Review of Grand Hotel

Grand Hotel (I) (1932)
9/10
Five Desperate People.
24 August 2005
Warning: Spoilers
Some seventy-odd years after its release in 1932, GRAND HOTEL today holds an interesting attraction more for the presence of its two leading ladies than from its cinematic power, although there will be some purists who will state that because the images of Joan Crawford and Greta Garbo have been immortalized in their own respective canons, that in itself is cinematic power. I personally won't argue, preferring to stick to my own personal views instead of following the herd.

I've seen GRAND HOTEL twice now, and I'll grant it that despite its soap-opera like story lines, there seems to be something a little deeper going on which is only alluded to in the sidelines: the delicate tightrope which Flammchen (Joan Crawford) walks on as she is courted by Presyling (Wallace Beery) and later on decides to stay by Otto Kringelein's (Lionel Barrymore) side. This was most probably unintentional since sources state that the screenplay follows the story closely, but today's values would have Flammchen behave much differently. I find her character to be the moral opposite of Barbara Stanwyck's amoral Lily Powers in BABY FACE, another woman who uses her sexuality to advance to the top. Joan Crawford's Flammchen doesn't actively use her charms as sort of glide by while positively glowing and stealing all of the light from Garbo, and one can sense that were she of a much different nature, all of the men in GRAND HOTEL would have a dangerous young woman to deal with, and Barrymore's end would be similar to J. Howard Marshall's demise in the hands of (a much smarter, less coked-up) Anna Nicole Smith. She'd more than likely wind up owning the hotel herself in no time.

But not to digress. The plot moves along in a nice pace thanks to Goulding's direction; never does it linger on too much on one specific character, though at least for me, anytime Garbo was on screen the story came to a crashing halt. I'm going to get a lot of flack from rabid Garbo fans, but I don't get "her allure, her mystery," the essence that made her so intriguing. At twenty-seven, she already looks ten years older thanks to her severe nature. Her face is constantly in a frown, moody, full of angst reflected in her throaty voice. Her performance is so atrociously mannered I can see Jennifer Jason Leigh easily out-doing her, but better, more authentic (anyone who recalls her exacting yet eccentric portrayal of Dorothy Parker can easily see her becoming and improving Garbo). I never got to see what her character with the unpronounceable name was all about; no true trauma, just this death-wish to be "left alone." Then she capriciously takes on with the Baron von Geigern (a dashing yet shady John Barrymore) who is more interested in her jewels but tells her he could love her; he out-acts her at every turn with subtlety and genuine charm even when his part seems underwritten. In short, Garbo, for all her "mystique" is the sore thumb of GRAND HOTEL.

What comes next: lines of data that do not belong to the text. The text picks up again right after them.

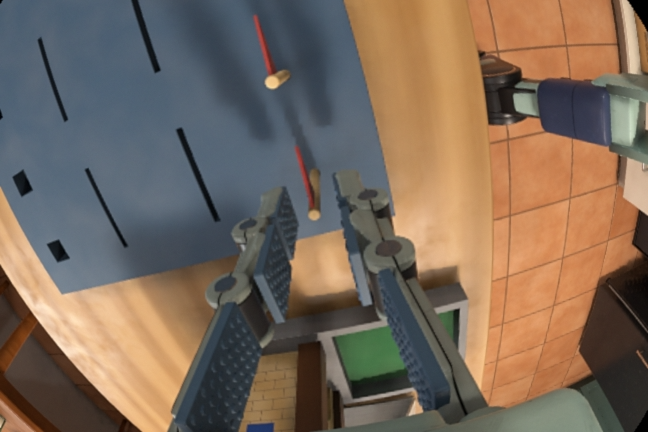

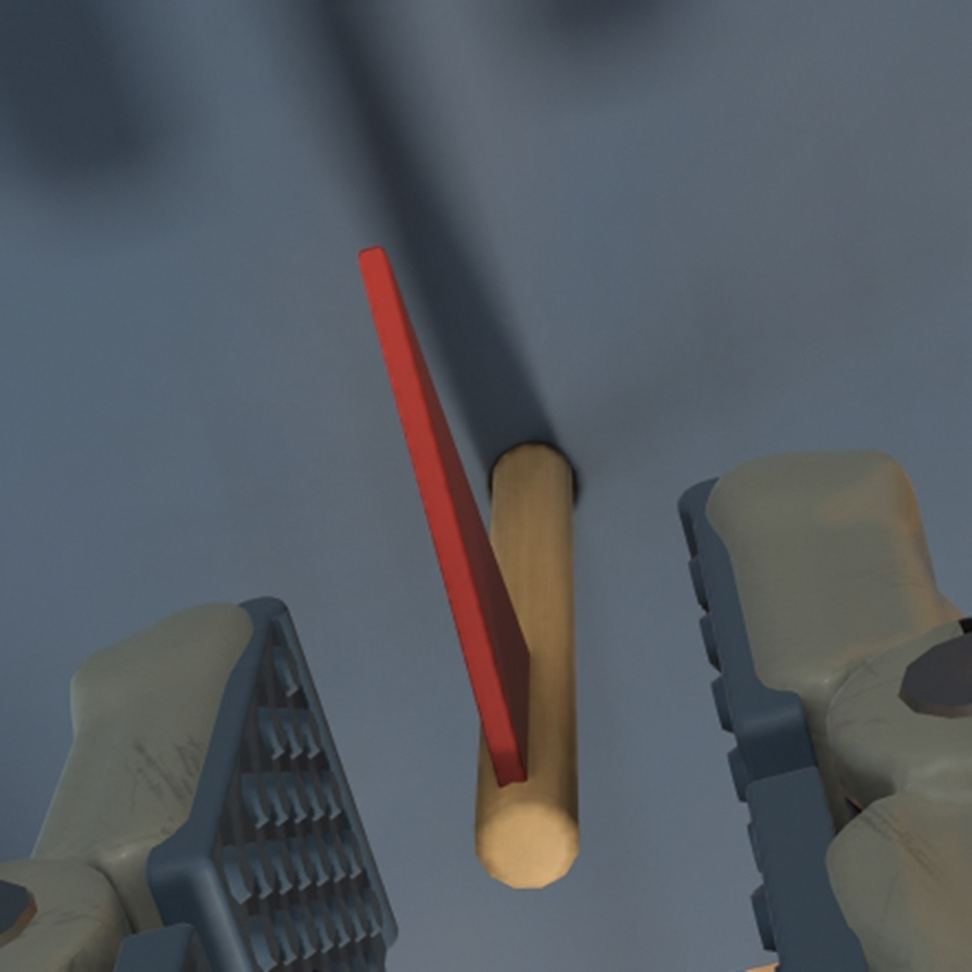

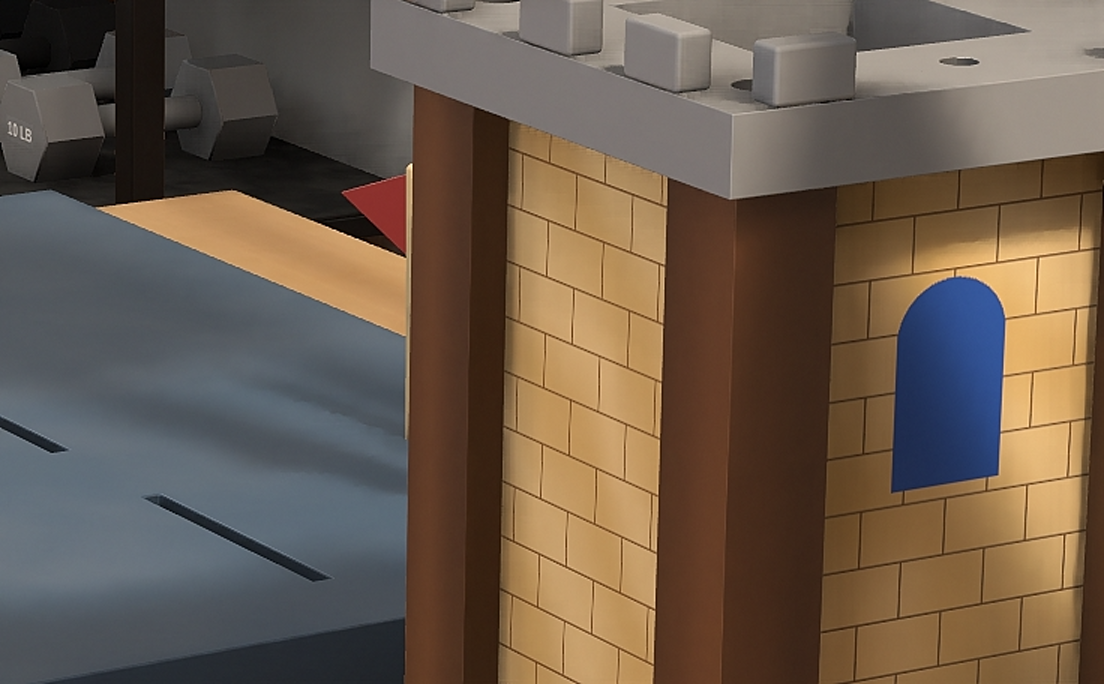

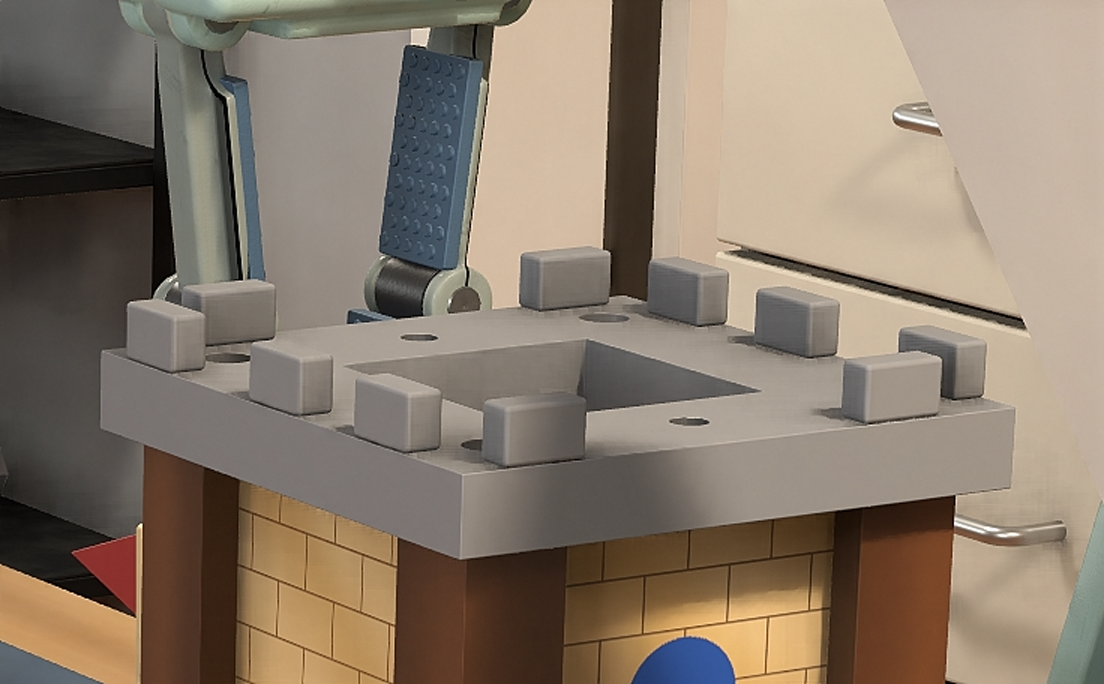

I much prefer the events surrounding Crawford and the older Barrymore. Lionel Barrymore, the horrible villain from IT'S A WONDERFUL LIFE, plays a meek former bookkeeper who is at the end of his life and wants to enjoy his stay at the hotel. His wish is quite simple: he wants to enjoy his last days, a diametric opposite to Garbo who wants to be alone (and she says it three times). He teams up with Crawford, enjoys a dance with her and falls for her even though she's much too young. All the time I got the sensation he knew the character of Kringelein, a man who has been pushed around by Preysling and is still not quite free of his micromanaging shadow. There is not a shed of ego in his performance. One can imagine seeing Crawford reach out to the older gentleman and actually making his days happier and is a fitting ending to her own storyline as she is lecherously pursued by Wallace Beery and romanced by John Barrymore. If anything, her character is the most sympathetic of the five main characters and the symbol of the emerging modern woman of the Thirties: ambitious but girlish, efficient but not a workaholic, smart and independent despite struggling to make ends meet.

GRAND HOTEL hasn't aged well. Its values were the thing back in the Depression era, showing glossy characters who were all looking for some form of security while surrounded by the exuberance of the hotel and who were not given much depth in their characterizations. The characters are more or less archetypes and are predicted to act in a certain way, and when their fates collide, it's (now) not a surprise. Now, what it did do was set the standard for lavish productions involving a roster of well-known actors and stars in a perfect balance of talent and star-power, most notably seen today in the films of Woody Allen and Robert Altman, but closer to the less intellectually challenging type of high-profile film seen in the 50s and throughout the 70s. I enjoyed it then and now and regard it as a classic film set in a pre-Code Hollywood that has its own ancient beauty, for more reasons than Garbo's mannered face.